Sylvain Bogeat : Les entrées de ville sont une sorte de « far west » de l’urbanisme, sur des zones qui n’ont pas du tout été pensées de manière cohérente, ni en termes d’architecture, ni d’urbanisation, ni de flux. Il est urgent de s’en saisir, et ce sera je l’espère l’un des principaux objectifs du prochain quinquennat. De même que l’on a fait un programme « Cœur de ville », on doit restaurer de la mixité d’usages dans ces entrées de villes. La logique de sobriété nous permet de reconvertir certaines parcelles, de travailler sur leur densité et leur mixité. Il faut trouver des solutions efficaces en termes d’équilibres économiques et en termes d’empreinte environnementales afin de donner aux élus locaux des solutions de construction de logement en R+3 ou R+4 qui permettent de requalifier ces entrées de ville.
Vous êtes un entrepreneur : d’où vous est venue cette volonté de vous attaquer à ce problème, et quelles solutions apportez-vous ?
Sylvain Bogeat : Je fais partie d’une génération d’entrepreneurs engagés, avec mes associés Nicolas et Jean-Christophe, qui œuvrent pour améliorer la situation de nos villes, de notre pays.

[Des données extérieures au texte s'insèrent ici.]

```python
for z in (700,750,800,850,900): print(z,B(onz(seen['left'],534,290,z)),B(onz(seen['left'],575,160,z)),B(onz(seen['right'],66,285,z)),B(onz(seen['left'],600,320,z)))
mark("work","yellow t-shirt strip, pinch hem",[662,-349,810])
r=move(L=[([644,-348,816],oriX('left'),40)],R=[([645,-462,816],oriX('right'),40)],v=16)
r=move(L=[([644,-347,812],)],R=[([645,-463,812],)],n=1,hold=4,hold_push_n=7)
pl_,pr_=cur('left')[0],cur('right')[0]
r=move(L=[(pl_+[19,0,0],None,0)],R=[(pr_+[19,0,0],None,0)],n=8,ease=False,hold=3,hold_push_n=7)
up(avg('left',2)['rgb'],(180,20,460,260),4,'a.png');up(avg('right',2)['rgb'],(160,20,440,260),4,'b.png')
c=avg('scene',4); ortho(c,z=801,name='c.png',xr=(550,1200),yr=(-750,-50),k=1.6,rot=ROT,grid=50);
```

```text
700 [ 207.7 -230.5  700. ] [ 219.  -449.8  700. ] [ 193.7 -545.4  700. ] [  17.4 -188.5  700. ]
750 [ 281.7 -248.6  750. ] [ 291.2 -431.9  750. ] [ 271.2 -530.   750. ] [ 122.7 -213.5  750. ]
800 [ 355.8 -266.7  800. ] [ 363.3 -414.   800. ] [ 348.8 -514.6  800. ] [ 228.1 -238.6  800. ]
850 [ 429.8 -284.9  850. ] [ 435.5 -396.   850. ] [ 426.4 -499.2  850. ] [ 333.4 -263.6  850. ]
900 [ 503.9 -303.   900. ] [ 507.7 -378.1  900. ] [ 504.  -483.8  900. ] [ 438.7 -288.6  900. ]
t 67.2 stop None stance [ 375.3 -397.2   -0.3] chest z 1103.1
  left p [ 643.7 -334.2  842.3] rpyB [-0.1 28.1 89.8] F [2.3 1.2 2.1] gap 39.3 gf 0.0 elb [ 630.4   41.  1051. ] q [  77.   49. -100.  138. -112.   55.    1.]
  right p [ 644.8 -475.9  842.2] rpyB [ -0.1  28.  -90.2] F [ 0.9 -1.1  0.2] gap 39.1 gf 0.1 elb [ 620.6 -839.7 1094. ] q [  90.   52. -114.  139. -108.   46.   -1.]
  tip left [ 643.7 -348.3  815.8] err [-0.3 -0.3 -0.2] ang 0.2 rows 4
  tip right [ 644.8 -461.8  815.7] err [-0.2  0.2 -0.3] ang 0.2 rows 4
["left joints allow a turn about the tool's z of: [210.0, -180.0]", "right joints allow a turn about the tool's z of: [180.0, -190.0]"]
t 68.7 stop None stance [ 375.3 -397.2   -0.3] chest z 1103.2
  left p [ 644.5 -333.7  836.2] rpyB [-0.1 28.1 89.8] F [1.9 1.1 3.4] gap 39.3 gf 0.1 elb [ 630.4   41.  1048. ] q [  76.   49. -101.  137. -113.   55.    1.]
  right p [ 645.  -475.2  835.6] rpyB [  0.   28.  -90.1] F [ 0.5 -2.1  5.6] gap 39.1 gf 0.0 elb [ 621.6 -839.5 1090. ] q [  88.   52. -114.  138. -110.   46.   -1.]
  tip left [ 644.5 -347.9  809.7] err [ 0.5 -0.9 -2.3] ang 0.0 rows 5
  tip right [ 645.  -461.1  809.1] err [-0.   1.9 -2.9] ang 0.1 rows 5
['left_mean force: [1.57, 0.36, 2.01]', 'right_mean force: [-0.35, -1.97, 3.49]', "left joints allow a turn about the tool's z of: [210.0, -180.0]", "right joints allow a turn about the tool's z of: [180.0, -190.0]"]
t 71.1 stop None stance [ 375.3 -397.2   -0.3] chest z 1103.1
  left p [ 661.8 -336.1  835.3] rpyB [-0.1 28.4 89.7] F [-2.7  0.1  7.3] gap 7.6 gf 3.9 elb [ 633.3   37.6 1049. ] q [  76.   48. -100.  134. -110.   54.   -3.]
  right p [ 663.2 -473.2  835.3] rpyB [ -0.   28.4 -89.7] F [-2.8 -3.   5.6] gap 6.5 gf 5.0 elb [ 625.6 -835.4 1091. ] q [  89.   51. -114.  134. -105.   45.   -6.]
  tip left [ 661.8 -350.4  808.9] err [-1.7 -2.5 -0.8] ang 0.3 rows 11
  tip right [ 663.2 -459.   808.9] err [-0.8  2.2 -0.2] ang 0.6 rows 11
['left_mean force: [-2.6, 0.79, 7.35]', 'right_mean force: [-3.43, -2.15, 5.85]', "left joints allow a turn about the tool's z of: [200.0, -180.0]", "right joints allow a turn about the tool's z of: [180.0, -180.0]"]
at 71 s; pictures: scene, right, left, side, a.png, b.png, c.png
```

Et il y a peu de matières qui, comme l’immobilier et l’urbanisme, permettent de changer la vie des gens. Ce que nous souhaitons faire, c’est répondre au problème principal que pose le secteur du bâtiment, à savoir qu’il représente un quart des émissions de gaz à effet de serre. Mais le problème, c’est que construire de manière moins carbonée, plus respectueuse, a un coût, environ 15 à 20 % supérieur aux prix habituels. Et personne ne veut payer ! Ma vision, c’est qu’il est indispensable d’apporter une réponse technologique à cet antagonisme du bâtiment à la fois durable et abordable. Notre réponse, c’est la conception digitalisée, et une construction industrialisée, la construction hors-site modulaire, afin d’optimiser la production et d’y inclure des matériaux bas carbone.
Pour construire plus de logement à l’heure où l’on parle de ZAN, de frugalité, de bas carbone, et plus généralement de respect de l’environnement, comment fait-on ?

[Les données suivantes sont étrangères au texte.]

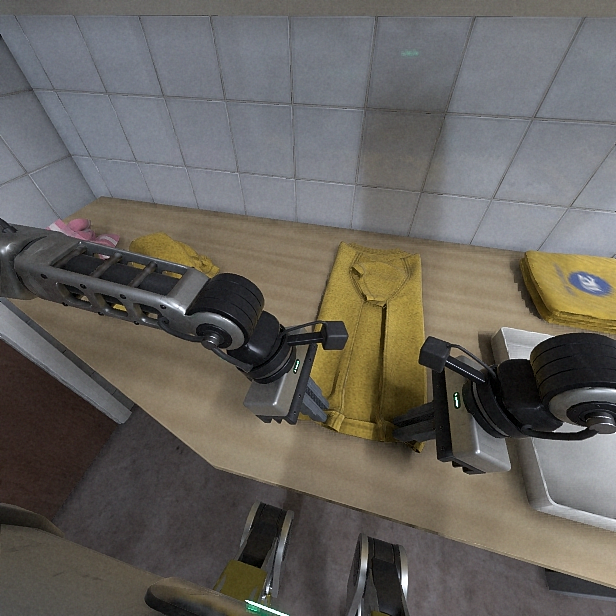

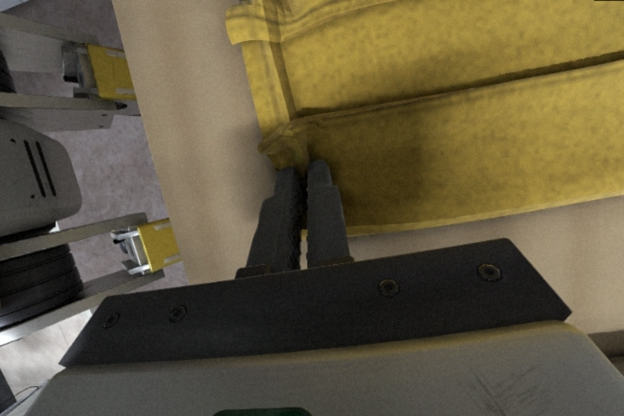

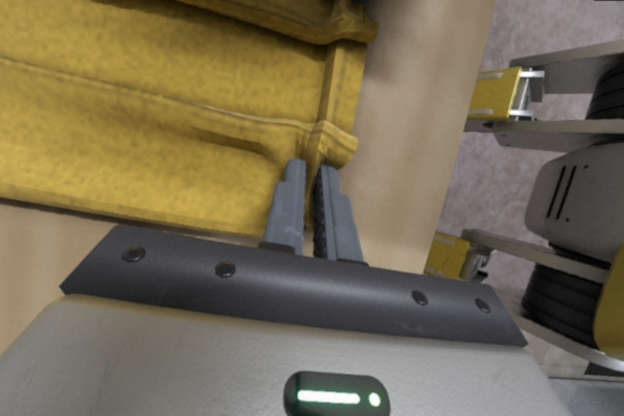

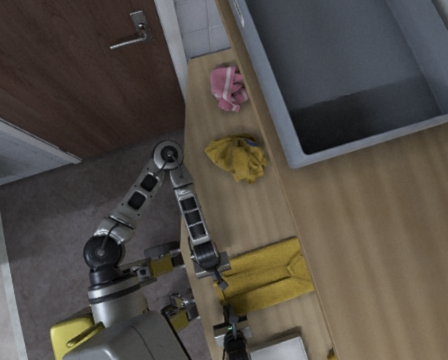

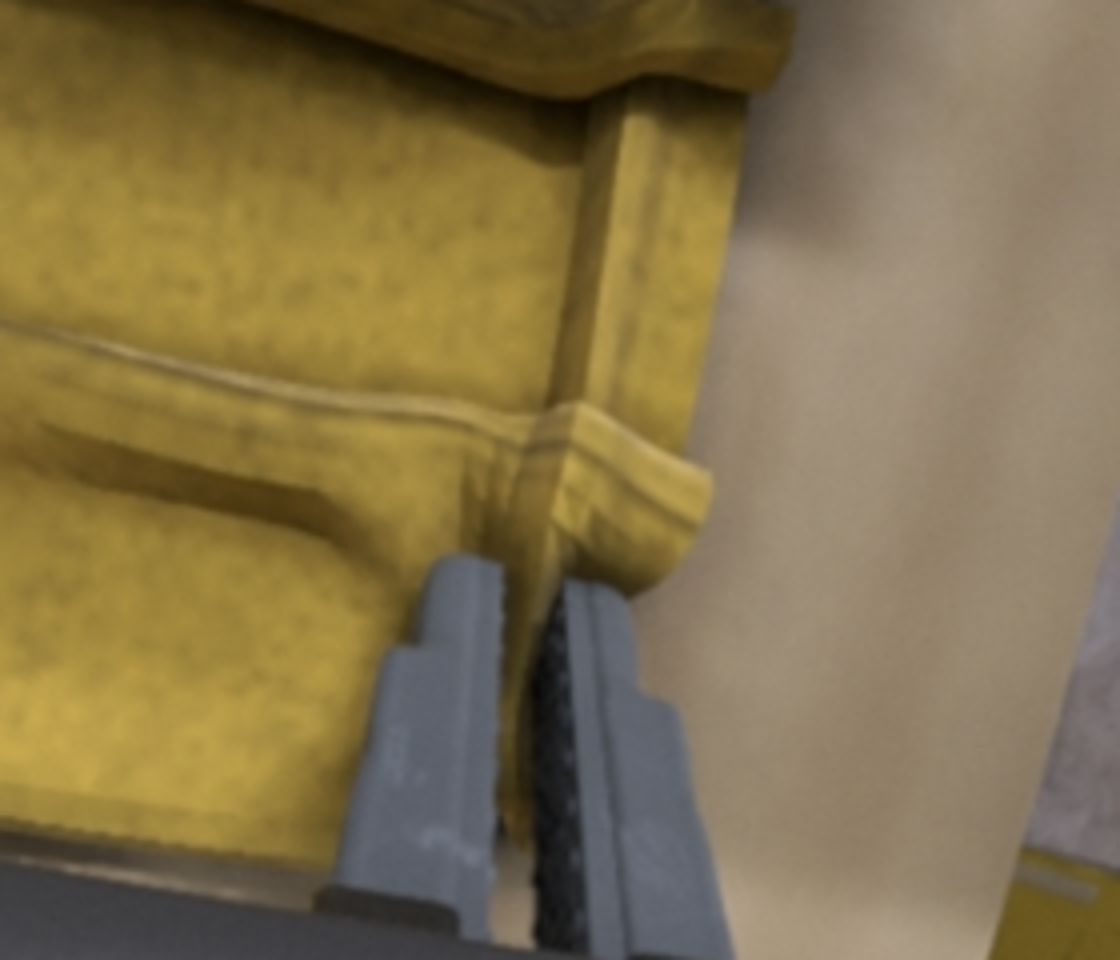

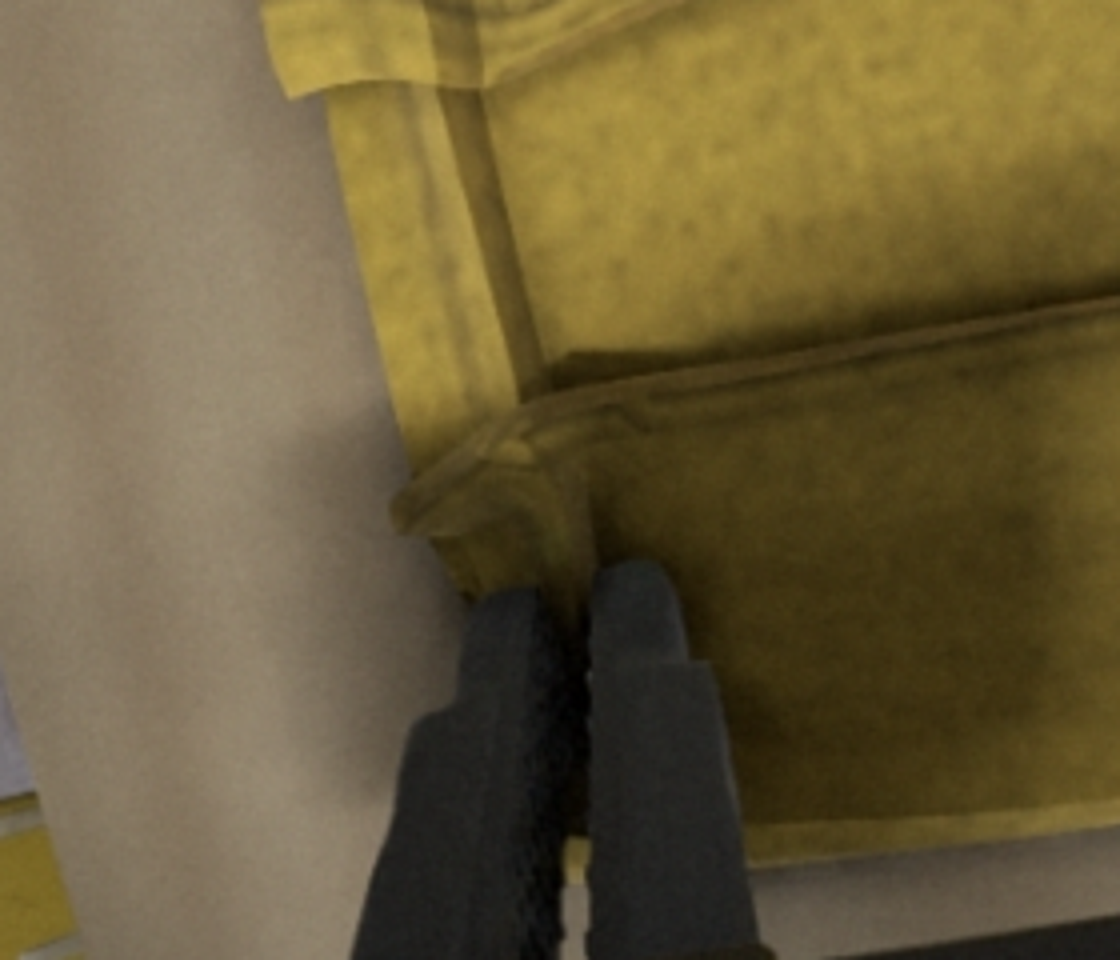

Sylvain Bogeat : Ce n’est évidemment pas évident. Nous avons raison de limiter l’artificialisation, ce qui nous force à utiliser des gisements de foncier existant. Ce sera d’autant plus possible que nous favoriserons la collaboration entre les promoteurs, les porteurs de projets et les collectivités locales, afin de faire émerger des projets qui permettent de transformer des quartiers ou de requalifier des friches. C’est ce qui nous permettra de répondre à la question de la densité, de la rendre acceptable, d’intégrer la contrainte des transports et de maximiser l’espace public. Avec le « zéro artificialisation nette » des sols on gagne au change si cela permet de préserver des grands espaces verts entre les bâtiments, des espaces de respiration. Grâce à notre système de construction modulaire bas carbone, on peut par exemple surélever des bâtiments aisément et rapidement, tout en limitant les nuisances pour les riverains. Un sujet bien sûr stratégique de la transformation des villes.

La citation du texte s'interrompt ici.